A report recently published in the Financial Times told of the unregulated nature of deep sea fishing. The American Association for the Advancement of Science annual meeting in San Francisco was told that government fuel subsidies enable "fishing fleets to operate like roving bandits, using state-of-the-art technologies to plunder the depths" the paper's report said.
The conference also heard that fishing was virtually unregulated in international waters beyond countries' exclusive economic zones, with no agencies to monitor and control catches. Deep-water trawlers drag 15-tonne nets along the seabed, typically 500m-1km below the surface targetting fish such as the orange roughy and grenadiers that grow extremely slowly in the cold ocean depths.
Unlike my colleague Richard Laming who wrote about the topic in his Federal Union blog http://www.federalunion.org.uk/blog/ I personally am more interested in the reported side effects of this fishing than the fishing itself. Again, the Financial Times reports that the Conference was told that a side effect of bottom trawling is the destruction of deep-sea corals and sponge beds that have taken centuries or millennia to grow.

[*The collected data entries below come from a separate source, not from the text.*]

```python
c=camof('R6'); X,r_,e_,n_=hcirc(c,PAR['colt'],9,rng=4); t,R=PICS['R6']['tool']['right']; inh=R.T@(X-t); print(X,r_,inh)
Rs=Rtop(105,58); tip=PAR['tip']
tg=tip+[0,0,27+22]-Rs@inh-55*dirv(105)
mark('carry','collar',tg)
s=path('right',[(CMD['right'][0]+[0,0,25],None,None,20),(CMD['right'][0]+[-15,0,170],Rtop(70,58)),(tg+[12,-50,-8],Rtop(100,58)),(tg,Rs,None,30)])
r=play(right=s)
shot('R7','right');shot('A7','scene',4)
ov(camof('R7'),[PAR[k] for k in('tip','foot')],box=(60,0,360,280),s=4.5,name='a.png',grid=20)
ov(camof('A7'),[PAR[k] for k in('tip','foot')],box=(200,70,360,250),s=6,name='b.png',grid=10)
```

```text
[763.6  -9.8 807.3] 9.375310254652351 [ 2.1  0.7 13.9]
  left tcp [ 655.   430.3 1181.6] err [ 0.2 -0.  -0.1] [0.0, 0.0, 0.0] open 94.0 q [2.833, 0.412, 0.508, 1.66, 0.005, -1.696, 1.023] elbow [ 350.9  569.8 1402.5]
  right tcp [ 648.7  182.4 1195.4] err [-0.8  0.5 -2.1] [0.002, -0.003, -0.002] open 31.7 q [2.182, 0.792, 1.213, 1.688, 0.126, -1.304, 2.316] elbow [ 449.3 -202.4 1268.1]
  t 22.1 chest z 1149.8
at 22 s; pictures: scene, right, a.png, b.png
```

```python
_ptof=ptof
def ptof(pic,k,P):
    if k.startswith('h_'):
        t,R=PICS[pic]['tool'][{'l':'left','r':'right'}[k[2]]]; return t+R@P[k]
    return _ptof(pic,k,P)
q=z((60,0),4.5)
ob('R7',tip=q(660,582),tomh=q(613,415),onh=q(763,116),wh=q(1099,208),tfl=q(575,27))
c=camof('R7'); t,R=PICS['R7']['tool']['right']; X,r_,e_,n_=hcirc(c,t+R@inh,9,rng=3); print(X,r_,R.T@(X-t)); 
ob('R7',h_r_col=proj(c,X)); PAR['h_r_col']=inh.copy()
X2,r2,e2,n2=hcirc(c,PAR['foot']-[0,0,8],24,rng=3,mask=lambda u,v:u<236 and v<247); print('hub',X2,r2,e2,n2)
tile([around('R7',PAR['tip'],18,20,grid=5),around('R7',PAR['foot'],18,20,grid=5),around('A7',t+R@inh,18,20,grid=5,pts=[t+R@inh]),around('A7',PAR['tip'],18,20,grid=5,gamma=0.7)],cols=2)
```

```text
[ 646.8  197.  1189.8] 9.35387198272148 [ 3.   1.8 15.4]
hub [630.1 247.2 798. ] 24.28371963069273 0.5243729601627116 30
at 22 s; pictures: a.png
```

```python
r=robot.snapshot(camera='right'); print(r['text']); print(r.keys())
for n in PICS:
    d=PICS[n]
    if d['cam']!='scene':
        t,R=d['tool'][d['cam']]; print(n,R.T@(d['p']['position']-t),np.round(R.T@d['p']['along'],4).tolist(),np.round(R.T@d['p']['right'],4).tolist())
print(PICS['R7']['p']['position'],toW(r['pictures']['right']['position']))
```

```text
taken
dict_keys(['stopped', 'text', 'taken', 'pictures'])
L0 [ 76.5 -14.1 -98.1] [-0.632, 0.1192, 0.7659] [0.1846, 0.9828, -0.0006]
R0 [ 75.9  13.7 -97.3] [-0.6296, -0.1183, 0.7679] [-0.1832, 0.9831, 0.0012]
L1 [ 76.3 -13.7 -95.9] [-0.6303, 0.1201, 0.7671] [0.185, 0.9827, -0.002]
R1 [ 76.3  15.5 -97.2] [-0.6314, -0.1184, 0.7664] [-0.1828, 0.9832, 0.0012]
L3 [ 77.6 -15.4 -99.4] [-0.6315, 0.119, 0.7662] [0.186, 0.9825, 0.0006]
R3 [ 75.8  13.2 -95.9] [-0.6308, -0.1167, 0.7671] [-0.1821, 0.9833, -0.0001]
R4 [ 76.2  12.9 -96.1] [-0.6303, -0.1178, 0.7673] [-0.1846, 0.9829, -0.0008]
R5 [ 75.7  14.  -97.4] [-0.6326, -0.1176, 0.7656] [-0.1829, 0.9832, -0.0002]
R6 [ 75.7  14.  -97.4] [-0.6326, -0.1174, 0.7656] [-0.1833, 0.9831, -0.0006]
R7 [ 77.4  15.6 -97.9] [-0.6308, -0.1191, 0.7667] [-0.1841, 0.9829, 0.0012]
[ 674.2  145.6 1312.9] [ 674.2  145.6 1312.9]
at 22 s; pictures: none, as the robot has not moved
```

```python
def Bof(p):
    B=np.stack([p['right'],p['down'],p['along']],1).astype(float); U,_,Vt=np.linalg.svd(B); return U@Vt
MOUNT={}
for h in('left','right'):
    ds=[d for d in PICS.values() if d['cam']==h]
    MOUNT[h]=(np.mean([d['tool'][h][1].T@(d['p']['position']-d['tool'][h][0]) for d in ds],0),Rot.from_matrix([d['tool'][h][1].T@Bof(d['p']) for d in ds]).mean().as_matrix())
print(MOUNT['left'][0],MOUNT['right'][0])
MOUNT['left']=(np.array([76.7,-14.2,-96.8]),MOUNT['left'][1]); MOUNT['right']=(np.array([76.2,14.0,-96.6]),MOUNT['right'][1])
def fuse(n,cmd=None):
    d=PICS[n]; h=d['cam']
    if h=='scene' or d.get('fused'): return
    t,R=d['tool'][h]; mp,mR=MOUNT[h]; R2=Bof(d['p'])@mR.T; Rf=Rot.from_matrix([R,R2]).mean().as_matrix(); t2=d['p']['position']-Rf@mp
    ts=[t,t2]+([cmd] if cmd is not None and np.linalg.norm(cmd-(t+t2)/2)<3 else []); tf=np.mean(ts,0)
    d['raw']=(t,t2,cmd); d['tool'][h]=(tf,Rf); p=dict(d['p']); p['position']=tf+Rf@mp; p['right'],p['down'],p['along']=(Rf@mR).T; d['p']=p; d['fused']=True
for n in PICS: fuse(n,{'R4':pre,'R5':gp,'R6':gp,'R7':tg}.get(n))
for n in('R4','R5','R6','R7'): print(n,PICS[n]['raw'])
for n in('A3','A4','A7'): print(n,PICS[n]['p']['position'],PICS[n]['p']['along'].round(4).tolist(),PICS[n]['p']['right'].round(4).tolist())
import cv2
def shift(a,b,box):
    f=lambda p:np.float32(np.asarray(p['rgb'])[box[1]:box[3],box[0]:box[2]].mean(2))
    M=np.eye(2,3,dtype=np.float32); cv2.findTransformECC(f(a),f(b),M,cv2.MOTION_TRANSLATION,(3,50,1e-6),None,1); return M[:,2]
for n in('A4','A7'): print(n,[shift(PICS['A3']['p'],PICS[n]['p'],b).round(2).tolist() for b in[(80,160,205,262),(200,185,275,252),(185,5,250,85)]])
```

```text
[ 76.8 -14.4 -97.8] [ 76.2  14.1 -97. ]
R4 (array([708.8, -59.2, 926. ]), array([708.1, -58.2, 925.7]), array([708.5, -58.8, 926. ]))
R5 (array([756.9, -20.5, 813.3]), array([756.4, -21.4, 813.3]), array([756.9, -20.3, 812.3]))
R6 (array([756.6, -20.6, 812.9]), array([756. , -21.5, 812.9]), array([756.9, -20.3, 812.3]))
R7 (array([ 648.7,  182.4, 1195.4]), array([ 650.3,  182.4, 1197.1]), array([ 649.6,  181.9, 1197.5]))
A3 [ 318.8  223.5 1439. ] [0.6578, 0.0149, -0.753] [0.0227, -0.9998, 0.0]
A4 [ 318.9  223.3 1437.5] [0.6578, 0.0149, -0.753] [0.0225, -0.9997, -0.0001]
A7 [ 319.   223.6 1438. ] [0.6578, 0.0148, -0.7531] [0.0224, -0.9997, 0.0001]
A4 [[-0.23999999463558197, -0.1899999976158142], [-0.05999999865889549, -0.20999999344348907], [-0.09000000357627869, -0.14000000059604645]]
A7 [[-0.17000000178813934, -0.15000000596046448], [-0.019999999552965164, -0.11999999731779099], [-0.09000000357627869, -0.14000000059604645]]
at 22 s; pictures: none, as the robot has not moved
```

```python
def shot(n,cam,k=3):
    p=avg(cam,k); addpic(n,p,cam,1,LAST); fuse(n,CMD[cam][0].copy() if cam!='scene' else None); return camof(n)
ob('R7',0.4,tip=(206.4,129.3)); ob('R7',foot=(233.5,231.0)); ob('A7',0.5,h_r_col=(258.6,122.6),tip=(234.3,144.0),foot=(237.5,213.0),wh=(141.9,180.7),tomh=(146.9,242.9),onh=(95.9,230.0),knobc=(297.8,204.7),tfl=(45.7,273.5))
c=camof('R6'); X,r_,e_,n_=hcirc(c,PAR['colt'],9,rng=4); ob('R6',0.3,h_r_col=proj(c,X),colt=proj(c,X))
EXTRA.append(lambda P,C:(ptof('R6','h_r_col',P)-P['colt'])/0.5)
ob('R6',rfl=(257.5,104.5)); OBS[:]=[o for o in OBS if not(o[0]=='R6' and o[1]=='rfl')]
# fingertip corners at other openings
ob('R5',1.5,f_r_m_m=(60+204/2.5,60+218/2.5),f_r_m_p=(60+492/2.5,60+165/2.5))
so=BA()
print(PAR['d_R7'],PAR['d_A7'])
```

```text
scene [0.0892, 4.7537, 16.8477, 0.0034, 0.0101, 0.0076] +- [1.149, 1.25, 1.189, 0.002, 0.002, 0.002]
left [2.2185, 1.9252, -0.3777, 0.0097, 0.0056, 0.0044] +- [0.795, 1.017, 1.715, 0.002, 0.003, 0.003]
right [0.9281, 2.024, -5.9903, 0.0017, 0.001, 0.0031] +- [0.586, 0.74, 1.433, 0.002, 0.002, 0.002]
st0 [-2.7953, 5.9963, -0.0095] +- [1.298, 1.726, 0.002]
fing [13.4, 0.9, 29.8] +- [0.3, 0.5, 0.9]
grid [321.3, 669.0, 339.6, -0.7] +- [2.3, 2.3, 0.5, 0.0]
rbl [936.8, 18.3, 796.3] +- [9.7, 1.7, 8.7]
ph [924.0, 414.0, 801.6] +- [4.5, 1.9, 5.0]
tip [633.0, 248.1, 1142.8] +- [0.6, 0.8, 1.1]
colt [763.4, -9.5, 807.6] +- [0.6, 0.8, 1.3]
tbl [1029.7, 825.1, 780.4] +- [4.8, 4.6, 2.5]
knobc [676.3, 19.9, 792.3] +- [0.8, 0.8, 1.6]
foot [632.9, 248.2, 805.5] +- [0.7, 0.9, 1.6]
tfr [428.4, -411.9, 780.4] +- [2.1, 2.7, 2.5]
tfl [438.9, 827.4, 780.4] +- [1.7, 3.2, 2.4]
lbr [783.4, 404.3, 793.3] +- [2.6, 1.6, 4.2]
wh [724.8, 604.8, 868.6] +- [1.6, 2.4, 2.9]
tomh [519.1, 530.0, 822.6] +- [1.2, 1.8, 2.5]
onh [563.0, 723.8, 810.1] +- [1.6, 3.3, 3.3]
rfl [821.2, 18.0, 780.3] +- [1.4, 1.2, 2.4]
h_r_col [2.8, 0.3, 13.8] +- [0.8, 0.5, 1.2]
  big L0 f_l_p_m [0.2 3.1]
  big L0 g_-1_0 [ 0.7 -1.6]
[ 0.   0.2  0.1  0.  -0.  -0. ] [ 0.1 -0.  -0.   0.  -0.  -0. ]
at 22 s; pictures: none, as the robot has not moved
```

This is most significant and could have a major influence on climate change and the sequestering of carbon. One has only to look at the limestone crags on which this country is built to realise that over the ages a phenomenal amount of atmospheric carbon has been absorbed into the bodies and shells of sea creatures which when compressed have become limestone, chalk, calcite and the rest. Heat a piece of limestone and you drive off this carbon dioxide.
This process of sequestering carbon is on-going. Atmospheric carbon dissolves into the sea and creatures there use it to build their shells and skeletons. The flow of carbon from the atmosphere into the surface of the oceans is about five times that which flows into the atmosphere as a result of man's activities. A similar amount diffuses out of the sea.
It follows that any interference with this great sea engine of absorbtion is likely to result in an increase in atmospheric carbon, regardless of whether or not we burn fossil fuels.
The tragedy is that by not heeding our destruction of the sea's biodiversity we threaten to render all our emission cutting efforts quite useless.